Arlene Foster speaking to members of the media following a meeting with a delegation of Irish language speakers at Our Lady’s Grammar School in Newry. Photograph: Brian Lawless/PA

Now Tim Farron, the Lib Dem leader, is accusing Jeremy Corbyn of “running scared” after it emerged that Corbyn will not take part in TV election debates if Theresa May is not included. Farron said:

Corbyn is running scared. He is running away from facing his opponents, he is running away from defending his policies, he is running away from leadership.

Corbyn will not take part in TV election debates without May, Labour says

Heather Stewart
Heather Stewart

In the huddle for lobby journalists after the final PMQs of the parliament, Jeremy Corbyn’s spokesman struck an upbeat note about Labour’s prospects.
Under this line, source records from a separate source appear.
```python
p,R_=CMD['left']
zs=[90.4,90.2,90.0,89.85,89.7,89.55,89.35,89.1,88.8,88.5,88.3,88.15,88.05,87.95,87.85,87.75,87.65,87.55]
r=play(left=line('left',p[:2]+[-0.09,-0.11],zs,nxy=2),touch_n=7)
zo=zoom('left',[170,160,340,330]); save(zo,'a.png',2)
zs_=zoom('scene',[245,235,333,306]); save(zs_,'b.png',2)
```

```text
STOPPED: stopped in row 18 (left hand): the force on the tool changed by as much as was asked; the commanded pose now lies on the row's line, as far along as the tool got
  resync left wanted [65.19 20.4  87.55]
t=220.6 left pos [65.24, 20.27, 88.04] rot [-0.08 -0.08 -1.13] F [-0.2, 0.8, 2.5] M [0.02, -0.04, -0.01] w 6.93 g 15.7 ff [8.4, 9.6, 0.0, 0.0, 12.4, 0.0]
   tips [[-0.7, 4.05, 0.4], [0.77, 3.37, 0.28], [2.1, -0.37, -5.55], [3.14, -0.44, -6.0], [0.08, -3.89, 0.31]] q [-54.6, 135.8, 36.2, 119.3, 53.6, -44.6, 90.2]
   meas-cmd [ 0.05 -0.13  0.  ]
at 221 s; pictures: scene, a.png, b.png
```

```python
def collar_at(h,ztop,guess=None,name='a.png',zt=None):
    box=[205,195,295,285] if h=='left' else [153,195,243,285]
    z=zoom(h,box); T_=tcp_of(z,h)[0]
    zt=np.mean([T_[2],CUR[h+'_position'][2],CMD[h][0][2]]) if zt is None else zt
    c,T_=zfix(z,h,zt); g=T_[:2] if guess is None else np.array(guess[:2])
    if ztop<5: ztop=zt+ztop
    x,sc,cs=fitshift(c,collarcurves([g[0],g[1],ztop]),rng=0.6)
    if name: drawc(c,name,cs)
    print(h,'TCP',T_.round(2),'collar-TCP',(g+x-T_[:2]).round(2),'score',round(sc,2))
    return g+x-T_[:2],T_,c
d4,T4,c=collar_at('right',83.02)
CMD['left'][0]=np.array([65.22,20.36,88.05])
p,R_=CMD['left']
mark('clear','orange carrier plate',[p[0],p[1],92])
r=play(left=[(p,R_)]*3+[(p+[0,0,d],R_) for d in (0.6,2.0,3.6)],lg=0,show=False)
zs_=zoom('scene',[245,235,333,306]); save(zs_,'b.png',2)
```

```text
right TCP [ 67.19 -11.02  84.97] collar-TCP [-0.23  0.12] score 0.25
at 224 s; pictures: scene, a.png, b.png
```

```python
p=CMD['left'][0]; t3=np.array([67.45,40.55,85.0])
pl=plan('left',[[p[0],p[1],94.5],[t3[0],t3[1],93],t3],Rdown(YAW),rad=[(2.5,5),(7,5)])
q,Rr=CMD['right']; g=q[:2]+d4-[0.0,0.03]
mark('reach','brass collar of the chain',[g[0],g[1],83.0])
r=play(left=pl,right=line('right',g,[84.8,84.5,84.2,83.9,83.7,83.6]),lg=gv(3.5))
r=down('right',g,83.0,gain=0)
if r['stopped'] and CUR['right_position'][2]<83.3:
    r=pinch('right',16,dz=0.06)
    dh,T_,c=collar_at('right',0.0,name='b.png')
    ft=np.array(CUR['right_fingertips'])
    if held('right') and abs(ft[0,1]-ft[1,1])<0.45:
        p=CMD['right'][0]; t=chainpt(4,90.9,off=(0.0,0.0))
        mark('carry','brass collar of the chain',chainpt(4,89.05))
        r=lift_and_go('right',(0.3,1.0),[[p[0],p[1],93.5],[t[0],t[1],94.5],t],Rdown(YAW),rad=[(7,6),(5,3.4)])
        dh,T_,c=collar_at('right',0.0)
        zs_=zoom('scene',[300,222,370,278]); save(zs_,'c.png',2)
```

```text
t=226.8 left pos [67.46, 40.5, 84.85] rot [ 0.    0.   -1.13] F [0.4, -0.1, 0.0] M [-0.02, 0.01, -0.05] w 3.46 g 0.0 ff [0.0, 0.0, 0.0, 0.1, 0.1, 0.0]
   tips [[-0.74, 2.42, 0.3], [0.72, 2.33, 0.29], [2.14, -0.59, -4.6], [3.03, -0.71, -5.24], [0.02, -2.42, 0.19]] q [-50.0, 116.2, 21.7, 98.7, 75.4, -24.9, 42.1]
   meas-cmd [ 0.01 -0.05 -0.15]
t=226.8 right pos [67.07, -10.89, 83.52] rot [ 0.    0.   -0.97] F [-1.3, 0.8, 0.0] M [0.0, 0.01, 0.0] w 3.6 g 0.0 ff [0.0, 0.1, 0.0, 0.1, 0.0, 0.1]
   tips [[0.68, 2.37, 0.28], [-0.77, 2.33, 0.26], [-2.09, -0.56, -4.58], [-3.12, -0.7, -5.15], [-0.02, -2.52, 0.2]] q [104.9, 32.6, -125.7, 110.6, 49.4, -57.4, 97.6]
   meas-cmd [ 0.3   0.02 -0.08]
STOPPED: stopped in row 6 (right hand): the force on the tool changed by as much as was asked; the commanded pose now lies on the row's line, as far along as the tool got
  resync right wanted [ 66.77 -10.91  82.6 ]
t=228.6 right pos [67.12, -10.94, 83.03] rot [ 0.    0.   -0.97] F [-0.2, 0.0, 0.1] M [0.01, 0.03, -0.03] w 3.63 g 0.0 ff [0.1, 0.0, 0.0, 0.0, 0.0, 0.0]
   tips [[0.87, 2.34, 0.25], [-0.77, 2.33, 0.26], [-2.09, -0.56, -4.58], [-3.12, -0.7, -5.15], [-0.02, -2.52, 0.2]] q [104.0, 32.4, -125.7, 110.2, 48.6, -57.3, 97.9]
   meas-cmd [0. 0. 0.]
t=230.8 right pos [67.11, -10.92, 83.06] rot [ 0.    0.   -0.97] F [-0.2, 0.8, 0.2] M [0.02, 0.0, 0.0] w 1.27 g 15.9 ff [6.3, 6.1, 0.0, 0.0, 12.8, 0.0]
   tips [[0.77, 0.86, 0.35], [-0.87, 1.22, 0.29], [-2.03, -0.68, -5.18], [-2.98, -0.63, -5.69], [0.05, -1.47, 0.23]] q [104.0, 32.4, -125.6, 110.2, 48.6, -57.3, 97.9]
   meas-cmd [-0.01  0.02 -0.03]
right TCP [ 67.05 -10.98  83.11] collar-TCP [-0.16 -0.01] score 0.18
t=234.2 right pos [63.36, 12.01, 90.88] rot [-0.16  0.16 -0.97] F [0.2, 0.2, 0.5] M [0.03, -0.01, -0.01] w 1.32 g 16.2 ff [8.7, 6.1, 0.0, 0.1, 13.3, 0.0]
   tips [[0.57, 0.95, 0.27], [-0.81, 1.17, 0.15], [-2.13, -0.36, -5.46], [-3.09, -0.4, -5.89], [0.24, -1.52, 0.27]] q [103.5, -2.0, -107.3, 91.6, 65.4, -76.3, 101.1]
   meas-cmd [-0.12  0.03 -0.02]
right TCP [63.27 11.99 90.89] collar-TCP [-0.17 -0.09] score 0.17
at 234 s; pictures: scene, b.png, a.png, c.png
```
He said the Conservatives’ poll lead will narrow once the campaign gets underway and the public get to hear Labour’s message, “in our own voice”.

We are confident that we can win this election, and we’re fighting for every seat, and we’re confident that once Labour’s message is clearly heard, and there is a chance for the public to hear policies that many of them won’t have heard before, but which are extremely popular, and we know to be so, that will have cut-through, and Labour support will increase.

He also said recent events had shown that political polling has a “chequered record.”

The politics and the polling is actually quite complex and quite varied across different countries, and I don’t think it’s just a technical issue to do with the polling companies that we’re in; I think it’s to do with the volatile and fluid political situation, with much more fragmentation.

Labour believes the strict rules governing broadcasters during elections will help them to shift the focus to their policies - which internal polling suggests will be well received - rather than seeing everything through the prism of Corbyn’s leadership.

However, the spokesman said Corbyn would not appear in a broadcast debate during the campaign if it didn’t include the prime minister.

There has been some suggestion that Theresa May could be “empty chaired”, if she refuses to participate in a head-to-head debate; but the spokesman said just appearing alongside the other opposition leaders would not help voters to decide whether they want a Labour or Tory government.

The spokesman also dismissed the claim, raised by the prime minister, that the shadow chancellor has in the past supported disbanding MI5, as “recycled fake news”.

This was all dealt with when the allegation first came out, and it’s not the case that John McDonnell signed any such statement. When the story was first run about a year ago it was made clear that it was confusion about another statement; he never signed the statement involving MI5, it was another story entirely. This is recycled fake news.

Asked about pictures circulating at the time in which McDonnell held up the statement in question, the spokesman said: “As he made clear at the time, he thought he was holding something else up.”